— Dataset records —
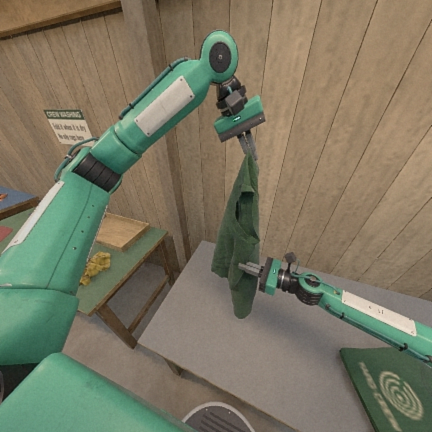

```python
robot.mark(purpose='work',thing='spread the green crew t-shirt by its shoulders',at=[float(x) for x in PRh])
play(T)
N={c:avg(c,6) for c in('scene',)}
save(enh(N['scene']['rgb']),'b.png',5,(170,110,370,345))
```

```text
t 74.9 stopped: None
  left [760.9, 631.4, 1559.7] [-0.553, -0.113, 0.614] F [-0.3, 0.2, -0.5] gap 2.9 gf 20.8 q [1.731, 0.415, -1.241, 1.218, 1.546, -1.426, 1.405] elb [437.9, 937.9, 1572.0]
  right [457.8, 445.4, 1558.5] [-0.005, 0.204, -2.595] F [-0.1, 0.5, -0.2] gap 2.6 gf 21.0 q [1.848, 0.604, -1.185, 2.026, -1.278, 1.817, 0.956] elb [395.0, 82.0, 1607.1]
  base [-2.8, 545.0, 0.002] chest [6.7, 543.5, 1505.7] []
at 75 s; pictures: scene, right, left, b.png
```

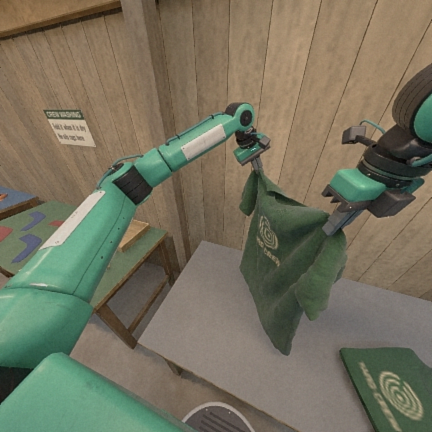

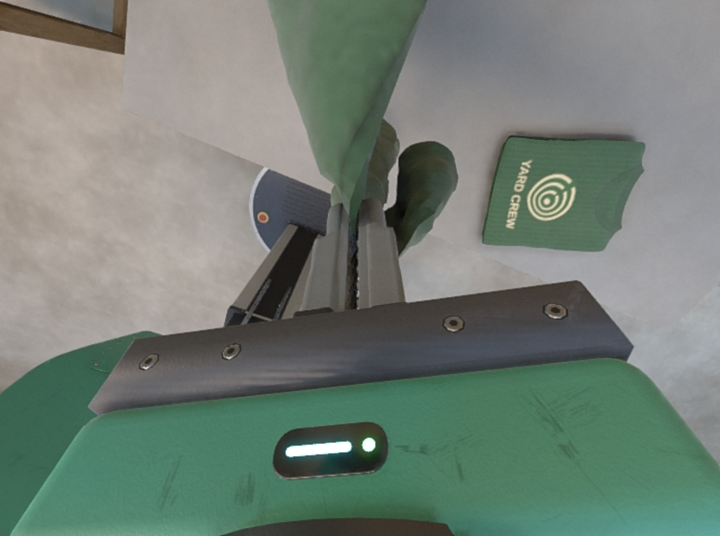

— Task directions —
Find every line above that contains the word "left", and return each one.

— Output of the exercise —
  left [760.9, 631.4, 1559.7] [-0.553, -0.113, 0.614] F [-0.3, 0.2, -0.5] gap 2.9 gf 20.8 q [1.731, 0.415, -1.241, 1.218, 1.546, -1.426, 1.405] elb [437.9, 937.9, 1572.0]
at 75 s; pictures: scene, right, left, b.png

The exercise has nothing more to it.